Juan Acha, nacido en Perú y luego nacionalizado mexicano, también intervino conceptualmente en la definición del arte latinoamericano.  Parte de su visión está contenida en su libro Ensayos y ponencias latinoamericanistas (Ediciones GAN, Caracas, 1984). En uno de sus escritos (Las posibilidades del arte en América Latina) sostiene que hemos adoptado la axiología europea y la tenemos por nuestra finalidad única, contribuyendo así, de alguna manera, al arte occidental. Nuestro barroco del tiempo de la colonia –dice, citando a Darcy Ribeiro– fue peculiar, pero no “otro” barroco. Y luego agrega que en la segunda mitad del siglo XIX llevamos al lienzo los temas latinoamericanos y en la primera mitad del siglo XX introdujimos la iconografía indígena y mestiza; luego fuimos buenos manchistas y cinéticos, logrando buenos niveles de calidad. Todo eso –añade– estuvo bien, ya que pertenecemos a la cultura occidental pero sucede que somos simples satélites de ella y todavía nuestros patrones mentales y sensitivos tienen mucho de coloniales; carecemos de identidad cultural y artística, pues por largo tiempo hemos pintado e importado manifestaciones artístico-visuales sin tener ninguna tradición pictórica, en tanto no hemos forjado un concepto latinoamericano del arte o de la pintura. Es en función de eso que en otro de sus escritos (La necesidad latinoamericana de un pensamiento visual independiente) señala que el problema más importante que enfrentan las artes visuales de nuestra América es la falta de un pensamiento visual autónomo que las nutra y las renueve. En lo personal, es del criterio que toda obra de arte tiene por ideal ser cada vez distinta y universal y, al mismo tiempo, no puede evitar semejanzas con otras ni sujeciones a su espacio geográfico y a su tiempo histórico. En otras palabras –termina diciendo– nos ha de tener sin cuidado la adopción del abstraccionismo, cinetismo, pop o conceptualismo, puesto que lo decisivo es el espíritu latinoamericanista que nos redima y enriquezca sensitivamente y se proyecte sobre nuestro futuro; también serán útiles las obras que expresen sentimientos latinoamericanos y su realidad social, siempre y cuando, desde luego, revelen lo inadvertido porque de nada servirá insistir en lo conocido, en lo que sabemos es hoy Latinoamérica, puesto que el arte como simple expresión no basta. 

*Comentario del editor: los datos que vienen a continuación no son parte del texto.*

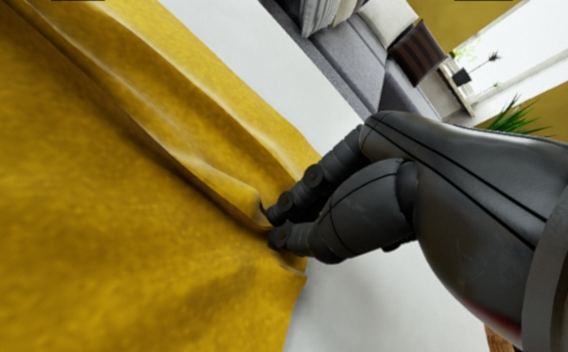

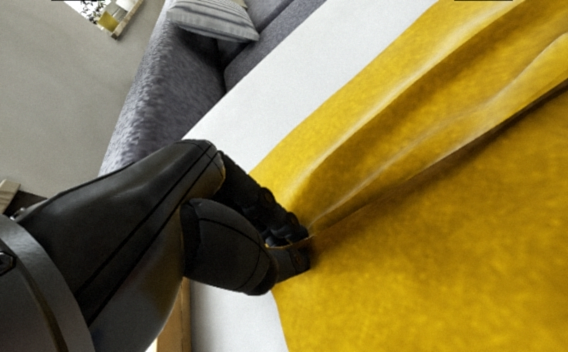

Todos los autores antes mencionados parten de un punto común, pero tienen entre sí diferencias sutiles y significativas. A pesar de esto último ponen sobre el tapete una serie de principios fundamentales para darle cuerpo a la definición del arte mestizo de Latinoamérica: es indispensable desarrollar un arte con vinculaciones al entorno geográfico e histórico; las soluciones y caminos compete a los propios creadores; y la definición del arte de nuestro continente no puede suponer la adopción de conceptos restringidos que le cierren el paso al futuro y a lo que ocurre fuera de nuestras fronteras.

Lo hasta acá expuesto pone de manifiesto, sin embozo, el tema de los caracteres nacionales del arte, que es una de las conclusiones a que llega Heinrich Wölfflin (1864-1945), reconocido profesor de la Universidad de Zurich, en su libro Conceptos fundamentales de la historia del arte (Espasa Calpe, S.A., Madrid, 1997). En esa conocida obra, su autor señala: “A pesar de todas las desviaciones y andanzas particulares fue siempre una la evolución del estilo en el arte moderno occidental, lo mismo que la cultura de la moderna Europa se puede considerar también única. Pero dentro de esta unidad ha de contarse con las diferencias persistentes de los tipos nacionales (...) Hay una manera especial, para los italianos o para los alemanes, de representarse las cosas, la cual se manifiesta invariable a través de los siglos (...) Ya es hora de que no se haga la presentación histórica de la arquitectura europea dividida solamente según lo gótico, lo renaciente y demás, sino por fisonomías nacionales, las cuales no se borran del todo a pesar de los estilos importados a ellas”.

La respuesta definitiva la tienen nuestros artistas.